Billy asked, “Did Lena know about his updated will? Because that sort of generosity is an easy reason to kill someone. A hundred thousand dollars is a payload.”
Allen sat up straight in his garden chair, pushing back the fluffy cushion. The tip of his beard pointed at Billy’s face. “Billy McGregor, you think that old woman could’ve or would’ve killed Glenway? She’s a tough woman for sure, much like your mom, but I don’t see her as the murdering type. She’s been too sweet to us and to Glenway. Plus, you saw her yourself. She can hardly stay upright on her own power.”
“Neither can Mother, but she’s stronger than you think. From the looks of his studio, Glenway was drinking Thursday night. We saw wineglasses on the coffee table and empty bottles everywhere. If he passed out on the futon, anyone—including a senior citizen—could have beaten him. That’s
all I’m saying.”
Again, Allen began pulling his beard, as if it were helping to keep him from floating off the porch. “I just...I don’t…I don’t know…” Allen blinked several times.
Billy ripped the Velcro cuff from his arm and stood up. “If she did kill Glenway, she’s with Mother right now, alone in her shop over there. All Mother needs is to befriend a murderer.” He clutched his satchel, hopped down the steps, and hurried through the bushes toward Lena’s Place.
Five
“Should we make sure they’re all right, Jackson?” Allen pointed toward the graffitied walls of the praline shop.

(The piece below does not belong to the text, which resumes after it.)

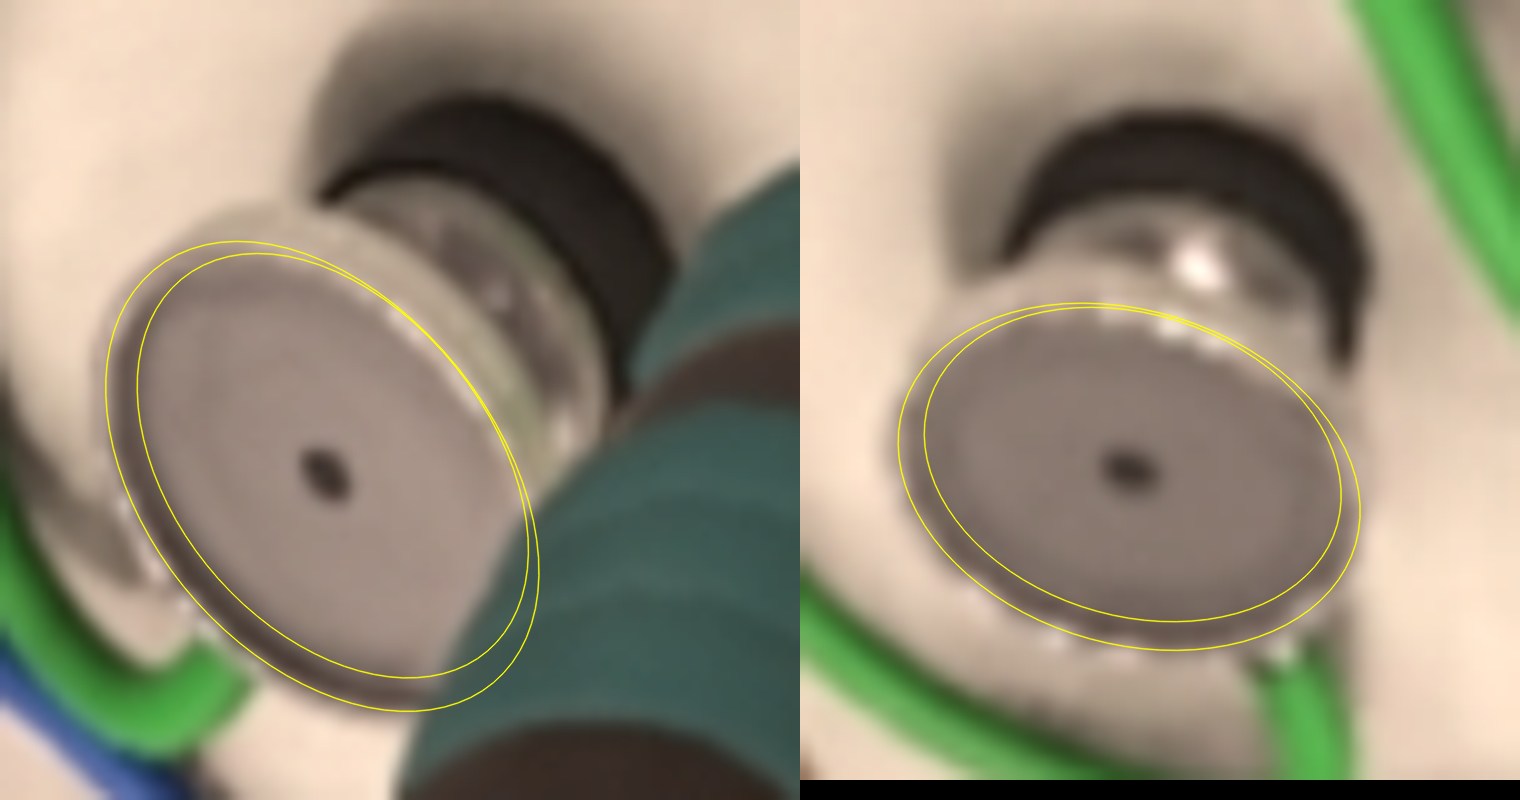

“Naw, man. Let Billy go check on her. He can handle himself.” Jackson took a deep breath and patted Goose on the head. The dog’s tongue rested in a puddle of water Imogene had poured him. “You wanna treat, dude?” The beast jumped to all fours as Jackson ran to the car to get a beef bone. He reached into the backseat and saw that Imogene’s camera had slipped onto the floor.
He scrolled through the pictures of the trip—shots from Alabama and Mississippi and Louisiana and then the bridge, the French Quarter, the carriage drivers, and Glenway’s studio.

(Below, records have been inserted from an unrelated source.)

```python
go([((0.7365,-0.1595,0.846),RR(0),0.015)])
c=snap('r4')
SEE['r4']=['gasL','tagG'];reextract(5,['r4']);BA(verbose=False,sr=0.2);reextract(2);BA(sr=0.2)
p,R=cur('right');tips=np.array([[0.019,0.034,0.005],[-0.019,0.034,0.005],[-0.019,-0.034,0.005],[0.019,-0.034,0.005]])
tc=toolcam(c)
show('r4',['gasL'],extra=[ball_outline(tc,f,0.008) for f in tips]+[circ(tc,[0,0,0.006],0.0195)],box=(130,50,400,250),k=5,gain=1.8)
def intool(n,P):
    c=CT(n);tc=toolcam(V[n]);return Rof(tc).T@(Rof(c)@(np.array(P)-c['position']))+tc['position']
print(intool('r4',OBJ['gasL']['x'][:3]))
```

“Allen, you need to see some of these,” Jackson said, walking back toward the porch. Goose stood on the edge of the concrete steps, awaiting his promised treats. “You mind if we go inside? Goose won’t admit it, but he needs some relief from this heat.” The bulldog started moving around, dancing almost, as Jackson got to the top of the steps.
Allen swung the door open and Goose trotted in with the bone protruding from his mouth like a cigar. He was ready to take on a new scene. Allen led them through the foyer, which sported several of Glenway’s prints. Jackson stared at a framed poster of an art show on Royal Street, where city residents and guests dressed up in their best clothes and did a tour of all the galleries on that famous thoroughfare. Jackson saw Glenway’s initials in the bottom-right-hand corner of the print. The painting showed a young, shirtless man resting languidly on a chaise lounge, surrounded by wine and fruit. He held a plum in his hand. The model had dark, seductive eyes. A window behind the young man showed the gorgeous European-inspired rooftops in the French Quarter.